JAKARTA - Komisi Pemberantasan Korupsi (KPK) menggeledah rumah eks penjabat (Pj) Sekda Kabupaten Pati, Riyoso pada hari ini. Upaya paksa ini berkaitan dengan dugaan pemerasan terkait pengisian jabatan perangkat desa yang menjerat Bupati nonaktif Pati Sudewo.
"Penyidik menggeledah rumah RYS yang merupakan eks Pj Sekda Kabupaten Pati," kata Juru Bicara KPK Budi Prasetyo kepada wartawan melalui keterangannya, Jumat, 27 Februari.
Dari kegiatan ini, penyidik menyita sejumlah barang bukti. "Dokumen dan barang bukti elektronik," tegas Budi.
Temuan ini disebut Budi dibutuhkan untuk menguatkan dugaan pemerasan yang dilakukan Sudewo dan tersangka lain. Tapi, dia belum mau bicara banyak soal keterlibatan Riyoso dalam kasus ini.
"Penggeledahan yang dilakukan untuk memperkuat bukti, khususnya terhadap pihak-pihak yang sudah ditetapkan sebagai tersangka," ujar dia.

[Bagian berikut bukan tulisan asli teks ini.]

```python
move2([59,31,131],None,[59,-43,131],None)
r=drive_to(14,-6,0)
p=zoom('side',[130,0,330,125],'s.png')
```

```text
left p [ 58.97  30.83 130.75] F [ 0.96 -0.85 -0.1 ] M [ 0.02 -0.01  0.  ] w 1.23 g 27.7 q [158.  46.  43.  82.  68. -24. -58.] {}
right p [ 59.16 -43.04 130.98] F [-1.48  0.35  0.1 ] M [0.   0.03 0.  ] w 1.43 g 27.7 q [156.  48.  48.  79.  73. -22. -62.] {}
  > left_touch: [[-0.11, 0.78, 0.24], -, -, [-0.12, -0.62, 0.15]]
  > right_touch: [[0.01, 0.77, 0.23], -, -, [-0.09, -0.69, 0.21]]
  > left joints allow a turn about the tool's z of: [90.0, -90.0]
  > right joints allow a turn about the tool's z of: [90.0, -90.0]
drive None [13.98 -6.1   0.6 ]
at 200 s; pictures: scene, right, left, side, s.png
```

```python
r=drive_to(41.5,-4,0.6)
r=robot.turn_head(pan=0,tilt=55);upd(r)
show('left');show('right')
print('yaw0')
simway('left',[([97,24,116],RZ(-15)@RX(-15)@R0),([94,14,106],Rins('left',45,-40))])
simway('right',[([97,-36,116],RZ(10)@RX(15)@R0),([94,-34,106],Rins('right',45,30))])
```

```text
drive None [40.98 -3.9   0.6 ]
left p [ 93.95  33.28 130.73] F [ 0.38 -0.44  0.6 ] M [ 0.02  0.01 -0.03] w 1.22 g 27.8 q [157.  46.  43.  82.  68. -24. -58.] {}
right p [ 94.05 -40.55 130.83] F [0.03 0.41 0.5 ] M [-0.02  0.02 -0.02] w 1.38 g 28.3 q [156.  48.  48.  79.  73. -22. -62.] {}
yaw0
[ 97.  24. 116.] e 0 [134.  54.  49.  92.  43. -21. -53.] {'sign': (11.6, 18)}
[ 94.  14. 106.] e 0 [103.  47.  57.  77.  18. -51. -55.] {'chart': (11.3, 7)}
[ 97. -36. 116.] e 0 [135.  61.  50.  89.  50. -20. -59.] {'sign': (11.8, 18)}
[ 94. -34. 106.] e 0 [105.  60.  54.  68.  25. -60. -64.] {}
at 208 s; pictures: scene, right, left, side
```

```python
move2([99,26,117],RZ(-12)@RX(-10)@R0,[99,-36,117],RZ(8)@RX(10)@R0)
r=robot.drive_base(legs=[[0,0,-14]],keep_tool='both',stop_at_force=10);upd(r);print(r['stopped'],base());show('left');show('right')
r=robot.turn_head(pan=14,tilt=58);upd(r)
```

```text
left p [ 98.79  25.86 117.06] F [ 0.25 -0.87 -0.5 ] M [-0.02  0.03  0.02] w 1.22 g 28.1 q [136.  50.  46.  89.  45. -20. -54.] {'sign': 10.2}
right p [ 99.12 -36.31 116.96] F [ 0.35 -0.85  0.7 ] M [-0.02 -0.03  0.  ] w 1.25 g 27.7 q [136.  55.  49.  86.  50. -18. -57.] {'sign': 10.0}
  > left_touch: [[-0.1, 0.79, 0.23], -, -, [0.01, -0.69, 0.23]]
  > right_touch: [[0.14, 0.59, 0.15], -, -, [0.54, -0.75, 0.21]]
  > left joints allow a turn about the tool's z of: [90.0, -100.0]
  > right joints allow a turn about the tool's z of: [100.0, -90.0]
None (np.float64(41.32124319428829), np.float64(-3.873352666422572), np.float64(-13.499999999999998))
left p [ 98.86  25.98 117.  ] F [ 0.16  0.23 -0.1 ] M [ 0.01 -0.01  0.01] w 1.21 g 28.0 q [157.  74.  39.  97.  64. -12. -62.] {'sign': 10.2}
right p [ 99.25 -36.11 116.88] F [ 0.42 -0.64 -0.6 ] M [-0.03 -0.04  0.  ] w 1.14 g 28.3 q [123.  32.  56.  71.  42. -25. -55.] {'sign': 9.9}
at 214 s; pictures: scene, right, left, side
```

"Namun tidak menutup kemungkinan dari rangkaian pemeriksaan maupun penggeledahan yang dilakukan, jika ditemukan bukti lainnya, penyidikan akan dikembangkan," sambung Budi.
BACA JUGA:
Diberitakan sebelumnya, KPK menetapkan Sudewo selaku Bupati Pati sebagai tersangka dugaan pemerasan pengisian jabatan perangkat desa bersama Abdul Suyono (YON) selaku Kades Karangrowo, Kecamatan Jakenan; Sumarjiono (JION) selaku Kades Arumanis, Kecamatan Jakenan; dan Karjan (JAN) selaku Kades Sukorukun, Kecamatan Jakenan.
Pelaksana tugas (Plt) Deputi Penindakan dan Eksekusi KPK Asep Guntur Rahayu mengatakan tarif sebesar Rp165-225 juta harus dibayar calon perangkat desa (caperdes). Angka ini disebut telah dimark-up oleh Abdul Suyono dan Sumarjiono dari Rp125-150 juta.
Ada ancaman juga yang disampaikan, yakni berupa formasi perangkat desa tidak akan dibuka kembali pada tahun berikutnya jika caperdes tak mau menyerahkan uang.
Saat operasi senyap itu, KPK kemudian mengamankan Rp2,6 miliar yang tadinya disimpan dalam karung.
Akibat perbuatannya, Sudewo bersama dkk disangka melanggar Pasal 12 huruf e UU No 31 tahun 1999 sebagaimana telah diubah dengan UU Nomor 20 Tahun 2001 jo Pasal 20 huruf c KUHP.